Un changement d'échelle dans la diffusion des fausses nouvelles

L'enjeu est donc d'adapter nos outils juridiques à ces nouveaux modes de diffusion. Parmi ces vecteurs de fausses nouvelles, on relève plusieurs catégories : les médias contrôlés par des Etats étrangers ; les plateformes numériques, qui se retranchent derrière leur statut de simples "hébergeurs de contenus" pour ne prendre aucune responsabilité sur les contenus qu'elles diffusent, alors qu'elles sont l'outil de viralité des fausses nouvelles.

La responsabilisation des plateformes dans la lutte contre les fausses informations s'inscrit dans ce mouvement.
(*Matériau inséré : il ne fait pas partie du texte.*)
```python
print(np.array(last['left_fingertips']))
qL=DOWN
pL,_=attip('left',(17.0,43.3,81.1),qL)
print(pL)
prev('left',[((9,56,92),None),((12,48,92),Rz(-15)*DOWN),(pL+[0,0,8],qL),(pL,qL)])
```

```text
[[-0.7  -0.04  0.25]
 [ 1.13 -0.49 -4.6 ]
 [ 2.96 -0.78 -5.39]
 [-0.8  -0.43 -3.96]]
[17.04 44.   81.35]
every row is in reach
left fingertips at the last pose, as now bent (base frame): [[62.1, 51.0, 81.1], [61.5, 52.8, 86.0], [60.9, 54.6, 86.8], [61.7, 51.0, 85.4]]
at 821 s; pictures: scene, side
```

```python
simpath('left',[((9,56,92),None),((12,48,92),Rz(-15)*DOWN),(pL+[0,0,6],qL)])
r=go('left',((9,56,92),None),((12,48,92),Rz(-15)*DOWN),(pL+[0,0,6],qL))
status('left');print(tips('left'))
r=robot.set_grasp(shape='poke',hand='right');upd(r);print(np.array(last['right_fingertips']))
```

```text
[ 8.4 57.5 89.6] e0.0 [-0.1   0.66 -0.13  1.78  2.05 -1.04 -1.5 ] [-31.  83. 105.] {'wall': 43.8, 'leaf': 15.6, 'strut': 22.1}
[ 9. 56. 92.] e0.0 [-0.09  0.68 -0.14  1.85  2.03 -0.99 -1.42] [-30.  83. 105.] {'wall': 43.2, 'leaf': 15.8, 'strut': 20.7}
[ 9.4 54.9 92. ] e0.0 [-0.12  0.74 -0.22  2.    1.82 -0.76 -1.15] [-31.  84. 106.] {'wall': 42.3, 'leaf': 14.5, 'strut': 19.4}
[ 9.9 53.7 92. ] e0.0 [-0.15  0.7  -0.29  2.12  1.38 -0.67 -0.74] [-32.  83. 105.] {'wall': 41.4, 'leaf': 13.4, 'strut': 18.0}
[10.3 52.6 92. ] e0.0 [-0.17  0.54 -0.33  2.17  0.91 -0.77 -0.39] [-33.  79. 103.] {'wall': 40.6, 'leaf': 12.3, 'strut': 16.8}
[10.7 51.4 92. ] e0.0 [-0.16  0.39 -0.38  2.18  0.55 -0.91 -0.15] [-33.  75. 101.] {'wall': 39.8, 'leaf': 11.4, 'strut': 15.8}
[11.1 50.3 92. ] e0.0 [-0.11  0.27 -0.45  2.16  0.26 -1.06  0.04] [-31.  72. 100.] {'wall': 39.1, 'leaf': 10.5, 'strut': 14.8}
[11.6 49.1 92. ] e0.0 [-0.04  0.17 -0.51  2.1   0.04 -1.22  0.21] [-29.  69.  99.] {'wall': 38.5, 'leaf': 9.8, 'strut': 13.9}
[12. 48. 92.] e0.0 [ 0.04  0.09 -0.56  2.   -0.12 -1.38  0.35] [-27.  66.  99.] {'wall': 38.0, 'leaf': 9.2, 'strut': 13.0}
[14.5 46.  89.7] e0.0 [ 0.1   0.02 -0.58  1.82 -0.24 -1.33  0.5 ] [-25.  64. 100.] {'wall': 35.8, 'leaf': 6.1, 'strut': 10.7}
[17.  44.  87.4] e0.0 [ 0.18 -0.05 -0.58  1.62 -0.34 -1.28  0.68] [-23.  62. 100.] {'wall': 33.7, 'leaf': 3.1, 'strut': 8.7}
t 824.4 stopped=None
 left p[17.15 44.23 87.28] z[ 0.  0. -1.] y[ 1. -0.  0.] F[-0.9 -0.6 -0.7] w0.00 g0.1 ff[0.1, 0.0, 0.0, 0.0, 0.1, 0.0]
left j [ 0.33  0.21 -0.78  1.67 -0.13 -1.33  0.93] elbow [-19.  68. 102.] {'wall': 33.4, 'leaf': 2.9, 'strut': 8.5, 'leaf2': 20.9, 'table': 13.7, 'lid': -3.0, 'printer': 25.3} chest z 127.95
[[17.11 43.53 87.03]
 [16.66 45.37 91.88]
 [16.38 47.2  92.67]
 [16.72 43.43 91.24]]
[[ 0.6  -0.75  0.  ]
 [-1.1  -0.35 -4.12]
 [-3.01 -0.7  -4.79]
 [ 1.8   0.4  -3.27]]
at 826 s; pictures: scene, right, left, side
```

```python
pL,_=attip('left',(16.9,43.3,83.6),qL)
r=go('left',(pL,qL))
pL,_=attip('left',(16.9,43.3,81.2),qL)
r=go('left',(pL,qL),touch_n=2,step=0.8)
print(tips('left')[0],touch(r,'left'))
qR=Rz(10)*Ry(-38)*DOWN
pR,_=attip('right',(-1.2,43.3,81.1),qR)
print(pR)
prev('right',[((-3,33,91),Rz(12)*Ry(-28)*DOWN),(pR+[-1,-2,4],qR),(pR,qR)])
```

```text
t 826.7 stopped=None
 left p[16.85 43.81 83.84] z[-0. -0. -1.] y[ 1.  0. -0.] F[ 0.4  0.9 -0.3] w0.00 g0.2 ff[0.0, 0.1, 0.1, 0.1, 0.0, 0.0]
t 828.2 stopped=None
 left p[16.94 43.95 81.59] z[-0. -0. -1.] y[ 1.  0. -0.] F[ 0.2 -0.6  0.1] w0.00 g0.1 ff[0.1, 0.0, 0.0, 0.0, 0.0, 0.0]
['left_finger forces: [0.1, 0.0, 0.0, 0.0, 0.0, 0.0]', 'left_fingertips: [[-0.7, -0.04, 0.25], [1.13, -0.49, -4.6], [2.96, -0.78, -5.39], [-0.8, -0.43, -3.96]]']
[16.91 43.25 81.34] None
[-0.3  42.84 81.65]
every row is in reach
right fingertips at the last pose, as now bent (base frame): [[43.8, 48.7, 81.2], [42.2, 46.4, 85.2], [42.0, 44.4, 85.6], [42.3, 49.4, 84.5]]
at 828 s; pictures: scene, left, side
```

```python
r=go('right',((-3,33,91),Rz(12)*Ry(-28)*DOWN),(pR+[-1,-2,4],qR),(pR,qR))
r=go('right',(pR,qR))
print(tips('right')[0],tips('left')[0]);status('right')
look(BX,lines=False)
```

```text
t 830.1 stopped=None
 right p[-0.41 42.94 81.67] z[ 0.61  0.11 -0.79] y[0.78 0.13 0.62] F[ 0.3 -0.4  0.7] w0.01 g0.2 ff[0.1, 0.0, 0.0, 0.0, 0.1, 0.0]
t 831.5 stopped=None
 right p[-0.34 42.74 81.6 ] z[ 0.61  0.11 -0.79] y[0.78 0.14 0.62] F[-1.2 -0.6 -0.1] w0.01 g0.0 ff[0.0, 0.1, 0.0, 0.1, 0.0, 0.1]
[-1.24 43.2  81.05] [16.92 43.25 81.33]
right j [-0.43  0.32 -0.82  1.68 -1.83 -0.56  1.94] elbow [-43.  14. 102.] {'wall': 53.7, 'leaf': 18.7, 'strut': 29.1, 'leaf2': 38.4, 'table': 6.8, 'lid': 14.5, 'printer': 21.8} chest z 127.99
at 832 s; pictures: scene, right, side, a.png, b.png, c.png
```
Les propositions de loi visent à compléter notre arsenal juridique dans trois directions : créer un devoir de coopération pour les plateformes vis-à-vis de tous ceux qui s'engagent en France contre les fausses informations à savoir les pouvoirs publics, la presse et la société civile (les parlementaires ont proposé que le contrôle de ce devoir de coopération soit confié au CSA) ; renforcer les obligations de transparence des plateformes vis-à-vis de leurs utilisateurs ; donner aux autorités compétentes des moyens d'action adaptés à la rapidité de propagation des fausses informations.

Le cas des campagnes électorales

Dans une démocratie, les campagnes électorales sont des périodes privilégiées pour la propagation des fausses nouvelles. A cette fin, il faut concentrer rapidement les outils juridiques sur le vrai danger, c'est-à-dire les tentatives d'influencer les résultats des élections.

Pour cela, il faut se doter d'outils juridiques de réaction rapide adaptés aux vecteurs de diffusion. Pour la TV, il faut permettre au CSA de suspendre les télévisions contrôlées par des États étrangers. Pour les plateformes, l'enjeu est double. Ce qui définit ces moyens de diffusion, c'est la rapidité. Le recours au juge des référés permet de répondre à cette rapidité. De plus, ce qui définit également ces moyens de diffusion, c'est leur opacité. La création d'une obligation de transparence pour les contenus sponsorisés des plateformes permettra d'apporter une réponse à ces campagnes de désinformation.

Quatre gardes-fous de la loi contre la manipulation de l'information

> La loi ne touche pas à la loi de 1881 ni à ses principes ;

> Elle n'enfreint aucune garantie des libertés fondamentales : liberté d'expression, protection des sources des journalistes ;

> Elle est plus protectrice qu'une situation non encadrée par la loi, où les plateformes censurent d'elles-mêmes les contenus (cf. le modèle allemand), sans être tenues d'expliquer les critères de cette censure ;

> Les actions rapides ne sont permises qu'en période électorale et de manière très encadrée (la fausse nouvelle doit être manifeste, être diffusée massivement et de manière artificielle, et doit conduire à troubler paix publique ou sincérité du scrutin). La loi ne vise donc que les tentatives volontaires de manipulation, et n'aura aucun impact sur le travail journalistique qui peut consister à révéler, à tout moment, des informations sur des questions d'intérêt public.